Take it a degree further: Ask them whether they would, as a juror, uphold a traffic ticket that a police officer issued for a slow moving vehicle impeding traffic. I suspect at least some would say that the decision of the police officer trumps the position of the SMV operator, simply because of the common perception that, "If someone has been hauled before a judge, he must have been doing something wrong." The few times I've sat on jury selection panels (I've never actually served through a case), I heard that comment or variants of it repeatedly.

Doohickie said...

Oh... one more thing: I am not stating that I think the tickets issued to Chip are reasonable; I don't think they are. However, since they have, in fact, been issued, I don't think all the enlightened cyclist thought in the world will overturn them. I think arguing from the standpoint of the cyclist is the wrong tack; instead, I think arguments need to be made that consider those hearing, and judging, Chip's arguments are drivers, and that cyclist logic should be abandoned in favor of driver logic. Unfortunately I'm not quite sure what driver logic could be used to defend his position. But I think that discussing these issues, that maybe the collective "we" can help ChipSeal figure out what arguments would be most effective.

Steve A said...

Crimeny, we're in violent agreement! The real task for Chip is to figure out how he can bring a non cycling judge to see that boundary so that he was within it, at least to within a reasonable doubt. I think PP will also be in agreement on this, and I don't think we'll hear about his ride down the middle of that traffic lane on I-5, in the fog, somewhere north of Bakersfield. If he does, I want to hear a report on it. I have no doubt that many times, such a ride would progress all the way to its destination with no incident at all, despite the less than optimal conditions. Most motorists do not drive as I did on that road in my younger days. However, I was not the "one in a million" outlier my wife accused me of being. Fortunately, no cyclists were ever riding down the traffic lane at such times so we'll never know.

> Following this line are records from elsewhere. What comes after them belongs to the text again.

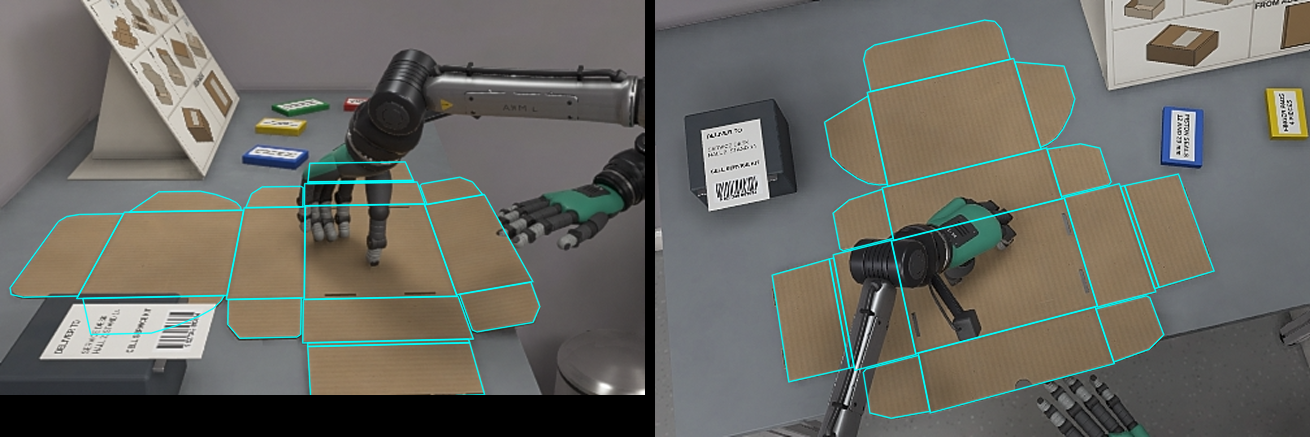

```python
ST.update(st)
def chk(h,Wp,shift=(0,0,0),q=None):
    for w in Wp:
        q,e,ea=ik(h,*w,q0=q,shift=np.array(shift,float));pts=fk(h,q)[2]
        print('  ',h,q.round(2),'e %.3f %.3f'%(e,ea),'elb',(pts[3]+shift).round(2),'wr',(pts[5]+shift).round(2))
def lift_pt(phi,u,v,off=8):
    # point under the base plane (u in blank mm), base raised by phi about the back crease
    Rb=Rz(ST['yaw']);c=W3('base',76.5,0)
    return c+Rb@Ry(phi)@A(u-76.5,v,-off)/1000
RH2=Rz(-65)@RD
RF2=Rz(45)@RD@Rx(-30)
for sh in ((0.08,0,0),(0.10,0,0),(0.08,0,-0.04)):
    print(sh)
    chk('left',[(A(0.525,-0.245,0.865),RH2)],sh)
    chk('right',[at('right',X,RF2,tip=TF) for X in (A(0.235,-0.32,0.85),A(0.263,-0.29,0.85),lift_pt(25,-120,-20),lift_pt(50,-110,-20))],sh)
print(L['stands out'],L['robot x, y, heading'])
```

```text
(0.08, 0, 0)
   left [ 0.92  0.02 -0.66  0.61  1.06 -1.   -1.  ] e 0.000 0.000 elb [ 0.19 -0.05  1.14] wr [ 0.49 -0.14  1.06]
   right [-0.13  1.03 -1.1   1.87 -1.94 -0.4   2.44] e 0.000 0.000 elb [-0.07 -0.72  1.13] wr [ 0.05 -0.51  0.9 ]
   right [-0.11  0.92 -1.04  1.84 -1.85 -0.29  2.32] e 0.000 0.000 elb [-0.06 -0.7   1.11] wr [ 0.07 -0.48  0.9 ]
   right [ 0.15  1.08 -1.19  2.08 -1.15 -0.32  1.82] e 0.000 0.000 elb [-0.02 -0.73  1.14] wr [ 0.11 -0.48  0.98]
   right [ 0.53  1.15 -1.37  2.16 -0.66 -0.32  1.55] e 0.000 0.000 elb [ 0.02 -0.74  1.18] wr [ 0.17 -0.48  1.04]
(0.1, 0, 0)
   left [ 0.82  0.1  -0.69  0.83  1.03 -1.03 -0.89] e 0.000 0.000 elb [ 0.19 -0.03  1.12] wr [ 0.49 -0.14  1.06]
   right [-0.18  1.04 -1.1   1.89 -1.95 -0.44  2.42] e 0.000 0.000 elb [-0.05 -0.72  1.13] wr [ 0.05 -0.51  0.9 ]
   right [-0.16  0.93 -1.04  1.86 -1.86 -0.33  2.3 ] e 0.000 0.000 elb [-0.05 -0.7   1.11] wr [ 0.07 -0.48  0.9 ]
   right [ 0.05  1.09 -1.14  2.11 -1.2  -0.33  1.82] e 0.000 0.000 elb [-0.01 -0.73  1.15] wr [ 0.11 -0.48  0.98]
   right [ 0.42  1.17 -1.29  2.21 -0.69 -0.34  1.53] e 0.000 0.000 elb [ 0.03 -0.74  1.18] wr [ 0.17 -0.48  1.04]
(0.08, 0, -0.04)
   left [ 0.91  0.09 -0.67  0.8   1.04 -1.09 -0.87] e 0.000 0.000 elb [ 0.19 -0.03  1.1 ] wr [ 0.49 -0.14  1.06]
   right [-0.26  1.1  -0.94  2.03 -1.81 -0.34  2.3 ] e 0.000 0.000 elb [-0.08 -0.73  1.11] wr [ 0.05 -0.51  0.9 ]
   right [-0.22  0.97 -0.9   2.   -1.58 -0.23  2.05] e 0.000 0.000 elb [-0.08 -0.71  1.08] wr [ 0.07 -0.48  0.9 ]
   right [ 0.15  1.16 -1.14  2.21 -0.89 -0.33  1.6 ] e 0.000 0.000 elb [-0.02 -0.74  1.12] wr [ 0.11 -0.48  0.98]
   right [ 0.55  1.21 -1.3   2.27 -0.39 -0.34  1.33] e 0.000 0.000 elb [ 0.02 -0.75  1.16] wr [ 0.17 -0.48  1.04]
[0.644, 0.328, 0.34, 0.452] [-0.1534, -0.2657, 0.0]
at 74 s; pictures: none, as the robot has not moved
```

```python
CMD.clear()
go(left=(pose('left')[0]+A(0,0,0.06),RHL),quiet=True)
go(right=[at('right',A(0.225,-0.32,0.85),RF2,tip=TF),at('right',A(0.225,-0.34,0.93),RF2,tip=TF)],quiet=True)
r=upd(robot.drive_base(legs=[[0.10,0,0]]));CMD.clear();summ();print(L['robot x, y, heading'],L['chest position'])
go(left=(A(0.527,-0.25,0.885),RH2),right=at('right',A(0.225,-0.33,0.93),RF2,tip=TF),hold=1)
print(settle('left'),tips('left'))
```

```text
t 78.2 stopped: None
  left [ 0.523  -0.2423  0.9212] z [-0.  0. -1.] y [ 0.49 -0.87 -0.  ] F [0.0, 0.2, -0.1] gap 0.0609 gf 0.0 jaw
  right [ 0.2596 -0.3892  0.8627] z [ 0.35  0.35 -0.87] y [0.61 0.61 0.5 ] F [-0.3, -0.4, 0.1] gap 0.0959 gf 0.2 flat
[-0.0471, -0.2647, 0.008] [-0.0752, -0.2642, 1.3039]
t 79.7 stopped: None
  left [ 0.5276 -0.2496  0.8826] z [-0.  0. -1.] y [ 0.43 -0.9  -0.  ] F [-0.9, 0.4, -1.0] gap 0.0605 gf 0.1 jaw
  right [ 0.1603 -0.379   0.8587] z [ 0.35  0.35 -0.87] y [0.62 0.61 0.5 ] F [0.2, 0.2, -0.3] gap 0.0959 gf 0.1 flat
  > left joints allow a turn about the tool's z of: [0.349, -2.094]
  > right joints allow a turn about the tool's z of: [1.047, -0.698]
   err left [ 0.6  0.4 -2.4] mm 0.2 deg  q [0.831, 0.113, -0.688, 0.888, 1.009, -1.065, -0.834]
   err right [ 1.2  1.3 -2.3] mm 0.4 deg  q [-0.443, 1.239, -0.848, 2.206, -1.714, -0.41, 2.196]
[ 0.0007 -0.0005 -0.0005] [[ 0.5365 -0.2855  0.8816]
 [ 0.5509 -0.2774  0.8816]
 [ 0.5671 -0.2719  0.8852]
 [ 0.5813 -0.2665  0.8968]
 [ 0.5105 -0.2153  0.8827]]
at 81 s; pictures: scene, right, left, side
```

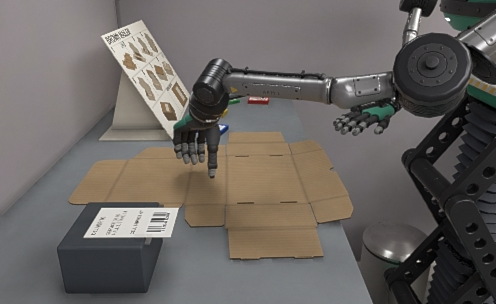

It really OUGHT to be the cyclist's call. I do think that even motorists may understand THAT concept if it is put that way, though they may well think they'd make an entirely different choice. Any motorist knows that it is the one making the left turn that has to make the decision on when it is safe to actually step on the gas. The charge is whether they believe that Chip made a REASONABLE choice, not if he necessarily made the same choice they would have made. The defense case needs to be simple and clear. He was trucking along as fast as was practical for him and he was riding where his experience told him they'd see him and adjust their actions as soon as possible. He'd have moved over to the shoulder if he'd felt it was more sensible, but he knew that most cyclists get clipped from the side. And that's exactly how he WAS riding. His task is to show that it was reasonable for him to feel that moving on to the shoulder could not be done safely. The "necessary" part is irrelevant if moving onto the shoulder is not safe. Nobody would quibble if there were an 18 wheeler parked on the shoulder. Piles of debris, likewise. An occasional driveway - gets more difficult. Arguing "may" verus "must" is tougher since that word "necessary" is hanging there, without a lot of context.

It's why they have courts. The laws are not like recipes on how to boil water.

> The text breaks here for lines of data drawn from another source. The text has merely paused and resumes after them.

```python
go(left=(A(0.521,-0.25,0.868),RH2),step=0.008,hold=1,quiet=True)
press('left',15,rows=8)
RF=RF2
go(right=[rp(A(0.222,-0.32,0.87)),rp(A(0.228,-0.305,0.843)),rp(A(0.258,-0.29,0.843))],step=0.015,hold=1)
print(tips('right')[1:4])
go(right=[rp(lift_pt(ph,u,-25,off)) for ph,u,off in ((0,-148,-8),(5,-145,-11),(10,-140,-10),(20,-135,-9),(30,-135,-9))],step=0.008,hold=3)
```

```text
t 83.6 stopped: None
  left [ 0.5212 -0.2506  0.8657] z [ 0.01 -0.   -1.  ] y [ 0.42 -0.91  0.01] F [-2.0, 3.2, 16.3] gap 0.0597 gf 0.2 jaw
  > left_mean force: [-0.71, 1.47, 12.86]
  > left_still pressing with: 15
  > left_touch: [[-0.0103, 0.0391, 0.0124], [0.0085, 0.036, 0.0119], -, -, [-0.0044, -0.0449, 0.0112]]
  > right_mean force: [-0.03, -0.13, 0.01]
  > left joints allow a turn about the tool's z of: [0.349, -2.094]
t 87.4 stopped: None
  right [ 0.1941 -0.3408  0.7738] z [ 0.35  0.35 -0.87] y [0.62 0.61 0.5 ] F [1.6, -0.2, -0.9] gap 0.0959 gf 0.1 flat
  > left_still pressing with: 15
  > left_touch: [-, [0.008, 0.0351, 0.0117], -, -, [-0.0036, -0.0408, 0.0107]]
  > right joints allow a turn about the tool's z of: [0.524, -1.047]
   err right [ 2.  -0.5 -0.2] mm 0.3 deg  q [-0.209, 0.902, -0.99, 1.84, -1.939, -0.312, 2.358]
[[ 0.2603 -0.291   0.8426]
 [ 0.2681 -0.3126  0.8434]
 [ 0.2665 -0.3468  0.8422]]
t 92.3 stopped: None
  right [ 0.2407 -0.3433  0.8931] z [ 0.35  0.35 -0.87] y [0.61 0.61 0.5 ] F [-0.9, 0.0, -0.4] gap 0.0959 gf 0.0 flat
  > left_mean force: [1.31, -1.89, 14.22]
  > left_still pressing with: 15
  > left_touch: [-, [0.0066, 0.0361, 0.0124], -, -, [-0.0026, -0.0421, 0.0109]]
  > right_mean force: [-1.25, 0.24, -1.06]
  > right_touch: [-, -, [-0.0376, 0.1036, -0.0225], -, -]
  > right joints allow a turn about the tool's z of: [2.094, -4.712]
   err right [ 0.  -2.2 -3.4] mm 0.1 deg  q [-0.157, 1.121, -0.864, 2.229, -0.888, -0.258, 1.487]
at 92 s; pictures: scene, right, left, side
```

I do not believe that motorists in judgment of cyclists need be contrary to cyclists' views, despite having personally witnessed the ChipSeal case. There is a lot of truth to the "behave as a vehicle, be treated as a vehicle" principle. It's one reason I'm CRAZY about signals. Much more than stuff like helmets, it sends a "here's a legitimate vehicle operator at work" message to motorists. People that ride on sidewalks and shoot through red lights don't do turn and stop signals. Mostly, motorists respect that message and they'll actually cut the cyclist more slack than they would another motorist. That's true even if they have no clue what the signal actually means. It's one reason "Keri Waves" work so well.